With respect to corporate governance, Munter emphasized the role of the audit committee in communicating with top managers and helping to set the tone from the top. Accordingly, a combined company must have a grasp on the concepts of auditor selection, auditor independence, and the oversight of financial reporting and related ICFR and external audit functions.
Finally, regarding auditors, Munter had two additional points. First, Munter observed that a newly public company may need to alter its existing auditor engagement to ensure the presence of adequate expertise for a public company because, as a formerly private company, the merged company may have been audited under standards issued by the American Institute of Certified Public Accountants rather than standards issued by the Public Company Accounting Oversight Board. Second, Munter provided the following cautionary words on auditor independence: "It is important to understand that the general standard of independence applies to all periods included in a registration statement. Under the general standard, an auditor is not independent if, among other things, he or she would be in a position of auditing his or her own work or if he or she acts as management" (footnotes omitted).
CorpFin statement. CorpFin staff issued a separate public statement reminding persons involved with SPACs of the many securities law obligations these entities have both before and after a merger with a target company.
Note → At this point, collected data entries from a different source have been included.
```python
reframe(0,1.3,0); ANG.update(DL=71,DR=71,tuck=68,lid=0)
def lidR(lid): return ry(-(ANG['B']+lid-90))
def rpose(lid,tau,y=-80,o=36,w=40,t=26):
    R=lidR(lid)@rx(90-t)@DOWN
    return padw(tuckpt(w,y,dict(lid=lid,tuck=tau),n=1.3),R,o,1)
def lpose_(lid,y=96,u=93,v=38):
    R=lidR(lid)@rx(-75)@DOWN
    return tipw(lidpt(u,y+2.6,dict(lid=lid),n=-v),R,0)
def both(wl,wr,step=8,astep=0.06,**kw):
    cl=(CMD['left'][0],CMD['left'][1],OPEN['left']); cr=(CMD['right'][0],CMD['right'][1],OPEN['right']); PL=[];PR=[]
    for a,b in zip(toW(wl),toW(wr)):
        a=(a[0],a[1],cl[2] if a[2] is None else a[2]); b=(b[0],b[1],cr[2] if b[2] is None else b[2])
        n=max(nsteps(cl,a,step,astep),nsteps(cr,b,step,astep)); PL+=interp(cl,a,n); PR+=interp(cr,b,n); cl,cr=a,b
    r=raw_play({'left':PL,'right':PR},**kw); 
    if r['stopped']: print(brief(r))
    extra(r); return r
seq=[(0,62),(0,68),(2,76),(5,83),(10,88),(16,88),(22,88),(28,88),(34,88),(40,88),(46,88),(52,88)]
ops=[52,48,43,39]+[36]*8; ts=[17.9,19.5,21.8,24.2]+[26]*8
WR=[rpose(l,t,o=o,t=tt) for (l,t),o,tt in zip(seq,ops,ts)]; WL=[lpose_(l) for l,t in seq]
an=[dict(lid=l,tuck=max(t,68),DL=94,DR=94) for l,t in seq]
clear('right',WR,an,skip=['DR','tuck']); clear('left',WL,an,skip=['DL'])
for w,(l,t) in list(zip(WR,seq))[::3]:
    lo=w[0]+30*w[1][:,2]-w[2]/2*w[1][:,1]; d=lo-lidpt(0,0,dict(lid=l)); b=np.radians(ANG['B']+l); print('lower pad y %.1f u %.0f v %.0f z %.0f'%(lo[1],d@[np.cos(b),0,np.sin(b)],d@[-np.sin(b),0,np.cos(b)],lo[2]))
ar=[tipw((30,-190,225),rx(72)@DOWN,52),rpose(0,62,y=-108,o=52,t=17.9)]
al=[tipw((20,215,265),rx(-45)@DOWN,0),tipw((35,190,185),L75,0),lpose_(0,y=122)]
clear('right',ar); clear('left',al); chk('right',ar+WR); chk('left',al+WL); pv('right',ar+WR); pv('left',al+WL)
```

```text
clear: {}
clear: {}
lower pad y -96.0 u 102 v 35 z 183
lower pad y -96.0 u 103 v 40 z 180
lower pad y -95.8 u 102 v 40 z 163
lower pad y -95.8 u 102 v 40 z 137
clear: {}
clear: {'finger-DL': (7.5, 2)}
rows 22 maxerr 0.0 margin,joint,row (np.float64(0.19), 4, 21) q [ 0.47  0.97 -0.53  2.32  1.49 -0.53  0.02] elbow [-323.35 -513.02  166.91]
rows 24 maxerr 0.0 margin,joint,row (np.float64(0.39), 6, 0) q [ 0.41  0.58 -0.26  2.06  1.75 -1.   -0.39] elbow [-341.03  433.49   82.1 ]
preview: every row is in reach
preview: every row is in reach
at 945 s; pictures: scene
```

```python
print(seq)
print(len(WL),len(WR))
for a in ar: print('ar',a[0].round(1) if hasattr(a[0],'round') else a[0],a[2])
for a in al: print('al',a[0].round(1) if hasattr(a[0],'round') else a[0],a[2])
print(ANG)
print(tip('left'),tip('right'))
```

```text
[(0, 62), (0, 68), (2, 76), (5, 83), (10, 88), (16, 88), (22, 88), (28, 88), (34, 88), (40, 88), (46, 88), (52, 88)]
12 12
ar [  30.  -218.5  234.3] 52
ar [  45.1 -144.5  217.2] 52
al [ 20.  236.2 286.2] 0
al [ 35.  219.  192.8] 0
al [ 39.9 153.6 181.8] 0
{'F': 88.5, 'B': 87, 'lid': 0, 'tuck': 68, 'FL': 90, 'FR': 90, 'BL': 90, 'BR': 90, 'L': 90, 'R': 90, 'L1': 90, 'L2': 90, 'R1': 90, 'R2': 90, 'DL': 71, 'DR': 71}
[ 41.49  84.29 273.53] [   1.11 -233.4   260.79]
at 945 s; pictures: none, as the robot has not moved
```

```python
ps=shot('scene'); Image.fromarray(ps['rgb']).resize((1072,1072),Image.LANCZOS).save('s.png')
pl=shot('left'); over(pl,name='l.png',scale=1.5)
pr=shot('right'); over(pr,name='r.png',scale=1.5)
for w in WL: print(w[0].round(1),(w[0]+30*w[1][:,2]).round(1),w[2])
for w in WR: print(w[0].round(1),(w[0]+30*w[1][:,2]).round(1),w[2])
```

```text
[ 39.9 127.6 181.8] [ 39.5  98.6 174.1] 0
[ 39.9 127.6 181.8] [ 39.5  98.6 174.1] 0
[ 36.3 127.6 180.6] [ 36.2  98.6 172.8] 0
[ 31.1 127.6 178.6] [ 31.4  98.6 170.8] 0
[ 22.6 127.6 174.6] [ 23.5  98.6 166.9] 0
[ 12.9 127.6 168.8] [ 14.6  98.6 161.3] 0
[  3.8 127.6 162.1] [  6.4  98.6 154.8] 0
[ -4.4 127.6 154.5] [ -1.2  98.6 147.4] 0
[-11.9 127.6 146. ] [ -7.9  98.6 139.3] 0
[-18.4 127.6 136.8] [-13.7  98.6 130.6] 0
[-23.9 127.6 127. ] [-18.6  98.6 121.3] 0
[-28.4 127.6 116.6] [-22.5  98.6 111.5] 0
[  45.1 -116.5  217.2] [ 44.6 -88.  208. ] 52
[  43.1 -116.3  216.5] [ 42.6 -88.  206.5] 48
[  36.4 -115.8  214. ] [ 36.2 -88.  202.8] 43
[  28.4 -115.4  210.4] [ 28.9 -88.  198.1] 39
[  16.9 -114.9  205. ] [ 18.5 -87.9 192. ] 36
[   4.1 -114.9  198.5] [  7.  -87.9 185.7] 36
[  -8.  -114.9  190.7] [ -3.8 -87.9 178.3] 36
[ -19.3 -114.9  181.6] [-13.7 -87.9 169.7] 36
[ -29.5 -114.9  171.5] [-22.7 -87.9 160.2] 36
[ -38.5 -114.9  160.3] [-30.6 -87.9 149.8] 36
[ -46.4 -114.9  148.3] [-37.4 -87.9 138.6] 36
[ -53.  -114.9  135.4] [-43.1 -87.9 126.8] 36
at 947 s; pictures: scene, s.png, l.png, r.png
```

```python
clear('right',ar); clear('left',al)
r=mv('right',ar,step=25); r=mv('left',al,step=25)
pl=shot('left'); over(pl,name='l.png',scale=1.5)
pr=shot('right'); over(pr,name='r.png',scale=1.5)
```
For example, SPACs should consider the obligations of shell companies regarding: (1) the filing of the financial statements of an acquired company; (2) the ineligibility of a combined company to incorporate Exchange Act reports for a period of time; (3) time limits on when a combined company may use Form S-8; and (4) the combined company's status as an ineligible issue under Securities Act Rule 405 for significant period of time.
The CorpFin statement also noted that books and records, ICFR, and DCP can be challenging for SPACs. The CorpFin statement reiterated that the books and records and internal control requirements apply to SPACs before the business combination and that the same requirements also apply to the combined company after the business combination.
A footnote to this section of the CorpFin statement observed that the managers of a combined company may be unable to assess ICFR in the fiscal year in which the transaction was consummated, so CorpFin staff would not object if a combined company excluded management's assessment of ICFR in the relevant Form 10-K. The statement referred readers to the additional analysis contained in Compliance and Disclosure Interpretation Question 215.02 regarding Regulation S-K.
The SEC’s concern with respect to books and records and internal control issues appears to be that a private operating company that is the subject of a business combination involving a SPAC may not have the requisite expertise and counsel to address such issues. "A private operating company may have viewed the necessity for those capacities differently prior to the business combination, and may not be able to develop those capacities without advance planning and investment in resources," said the CorpFin statement.
Lastly, CorpFin said that SPACs and combined companies must adhere to applicable exchange listing standards. For example, quantitative standards ensure that a company has sufficient public float, while qualitative standards address corporate governance issues. With respect to quantitative standards, the statement urged SPACs to focus on the loss of round lot holders. With respect to qualitative standards, the statement again expressed concern that SPACs and combined companies may lack the expertise or time to ensure the creation of key corporate governance structures such as board and audit independence and the oversight of executive compensation.